After voting last week to close one school and reorganize others, the Jackson Public Schools district is trying to explain the rationale for its decision.

"The administration won't just sit up and plan things to aggravate people," interim Superintendent Jayne Sargent said at a community meeting last night. "We're trying to think of what is the best for the students we serve, and that's the way that we started to have this conversation--what would be best for all of our children?"

Sargent spoke at Chastain Middle School, where JPS held one of several community meetings to address the rezoning plan. Under the plan, which will go into effect for the next school year, Academic and Performing Arts Complex students from Chastain will move to what is now Bailey Magnet High School, along with APAC students from Peeples and Powell middle schools.
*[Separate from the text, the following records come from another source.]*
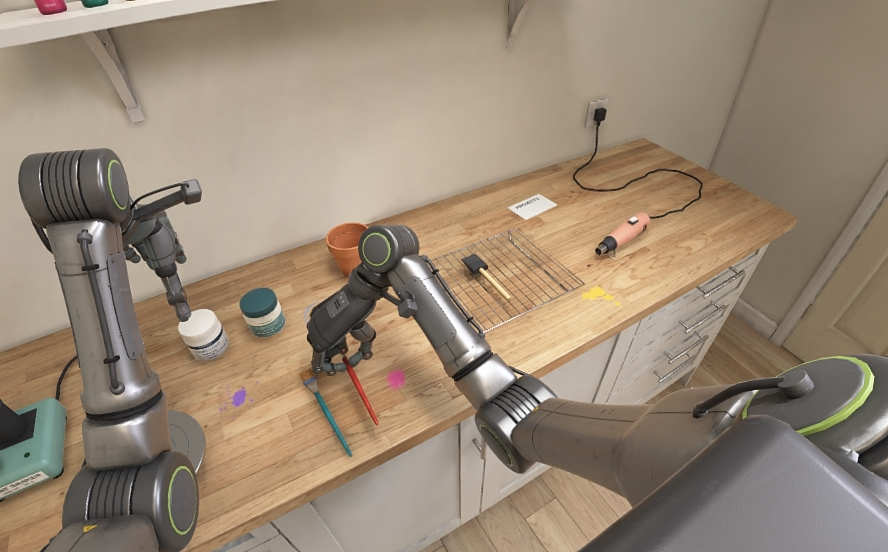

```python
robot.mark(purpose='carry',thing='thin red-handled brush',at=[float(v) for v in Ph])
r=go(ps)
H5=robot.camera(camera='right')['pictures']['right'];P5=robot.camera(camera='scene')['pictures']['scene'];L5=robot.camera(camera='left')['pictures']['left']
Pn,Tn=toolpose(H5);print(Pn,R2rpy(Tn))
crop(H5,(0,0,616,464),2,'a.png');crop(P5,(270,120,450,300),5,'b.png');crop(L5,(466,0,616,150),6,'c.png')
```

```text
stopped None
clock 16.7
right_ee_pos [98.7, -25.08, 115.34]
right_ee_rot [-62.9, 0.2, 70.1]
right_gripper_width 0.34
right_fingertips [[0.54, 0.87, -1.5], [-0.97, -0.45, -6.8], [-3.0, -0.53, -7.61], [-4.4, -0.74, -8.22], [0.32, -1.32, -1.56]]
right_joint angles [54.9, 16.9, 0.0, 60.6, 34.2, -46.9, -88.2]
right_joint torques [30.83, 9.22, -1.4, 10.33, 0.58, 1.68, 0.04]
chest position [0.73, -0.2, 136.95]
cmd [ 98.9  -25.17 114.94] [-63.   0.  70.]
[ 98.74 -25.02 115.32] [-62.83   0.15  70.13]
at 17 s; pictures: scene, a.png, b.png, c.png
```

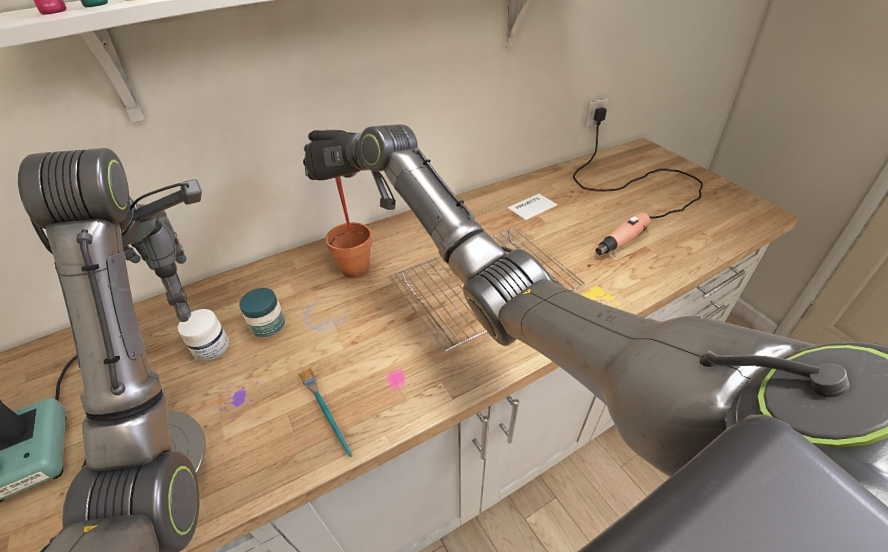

The district has presented the rezoning plan as a way to account for population shifts around the city, as well as a way to make special programs, such as APAC, more efficient by consolidating them. Sargent said that each year the district loses teachers and staff who retire or leave for different reasons. Under the rezoning plan, the district can reorganize in such a way that it does not have to replace some of those staff members who leave.

The plan should help the district avoid "economic crisis," Sargent said, without firing teachers.

"We were trying to be good stewards (of taxpayer dollars)," she said. "We were not just dreaming of ways to see that children were not served well. Contrary to that thought, we were trying to dream of ways that students would be served very well."

At a school-board meeting Tuesday night, the district's administration and board members faced a standing-room-only crowd of angry parents and students who asked the board to reconsider its decision.

Board member Otha Burton asked Sargent to better explain the district's rationale for the rezoning in community meetings like the one last night, but did not back down from the plan itself.

"At the end of the day, all things considered, the decision has been made," he said.

A schedule of community meetings is on the district's website. The district will also post revised zone maps, beginning with those for Bailey Magnet High School.